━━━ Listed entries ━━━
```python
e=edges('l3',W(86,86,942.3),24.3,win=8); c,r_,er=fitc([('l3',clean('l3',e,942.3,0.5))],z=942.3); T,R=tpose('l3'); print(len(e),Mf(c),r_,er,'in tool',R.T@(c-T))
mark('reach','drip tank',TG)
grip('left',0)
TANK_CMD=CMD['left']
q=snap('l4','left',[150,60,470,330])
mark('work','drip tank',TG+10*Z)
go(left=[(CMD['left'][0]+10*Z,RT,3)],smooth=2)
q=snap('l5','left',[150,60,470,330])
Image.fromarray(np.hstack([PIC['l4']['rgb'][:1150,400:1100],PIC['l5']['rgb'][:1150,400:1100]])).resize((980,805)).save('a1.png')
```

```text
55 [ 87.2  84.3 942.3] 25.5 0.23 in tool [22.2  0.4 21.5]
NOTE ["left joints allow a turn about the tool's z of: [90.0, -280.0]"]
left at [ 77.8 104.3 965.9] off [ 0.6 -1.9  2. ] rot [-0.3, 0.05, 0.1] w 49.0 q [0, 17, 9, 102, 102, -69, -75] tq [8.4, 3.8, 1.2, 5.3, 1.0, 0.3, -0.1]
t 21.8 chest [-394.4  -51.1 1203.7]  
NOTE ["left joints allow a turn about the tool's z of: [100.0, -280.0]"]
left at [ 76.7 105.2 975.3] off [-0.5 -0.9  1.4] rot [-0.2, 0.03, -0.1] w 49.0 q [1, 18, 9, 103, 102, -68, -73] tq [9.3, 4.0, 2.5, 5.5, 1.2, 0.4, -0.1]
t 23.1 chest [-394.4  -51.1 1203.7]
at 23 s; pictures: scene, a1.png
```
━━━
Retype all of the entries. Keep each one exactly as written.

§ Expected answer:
```python
e=edges('l3',W(86,86,942.3),24.3,win=8); c,r_,er=fitc([('l3',clean('l3',e,942.3,0.5))],z=942.3); T,R=tpose('l3'); print(len(e),Mf(c),r_,er,'in tool',R.T@(c-T))
mark('reach','drip tank',TG)
grip('left',0)
TANK_CMD=CMD['left']
q=snap('l4','left',[150,60,470,330])
mark('work','drip tank',TG+10*Z)
go(left=[(CMD['left'][0]+10*Z,RT,3)],smooth=2)
q=snap('l5','left',[150,60,470,330])
Image.fromarray(np.hstack([PIC['l4']['rgb'][:1150,400:1100],PIC['l5']['rgb'][:1150,400:1100]])).resize((980,805)).save('a1.png')
```

```text
55 [ 87.2  84.3 942.3] 25.5 0.23 in tool [22.2  0.4 21.5]
NOTE ["left joints allow a turn about the tool's z of: [90.0, -280.0]"]
left at [ 77.8 104.3 965.9] off [ 0.6 -1.9  2. ] rot [-0.3, 0.05, 0.1] w 49.0 q [0, 17, 9, 102, 102, -69, -75] tq [8.4, 3.8, 1.2, 5.3, 1.0, 0.3, -0.1]
t 21.8 chest [-394.4  -51.1 1203.7]  
NOTE ["left joints allow a turn about the tool's z of: [100.0, -280.0]"]
left at [ 76.7 105.2 975.3] off [-0.5 -0.9  1.4] rot [-0.2, 0.03, -0.1] w 49.0 q [1, 18, 9, 103, 102, -68, -73] tq [9.3, 4.0, 2.5, 5.5, 1.2, 0.4, -0.1]
t 23.1 chest [-394.4  -51.1 1203.7]
at 23 s; pictures: scene, a1.png
```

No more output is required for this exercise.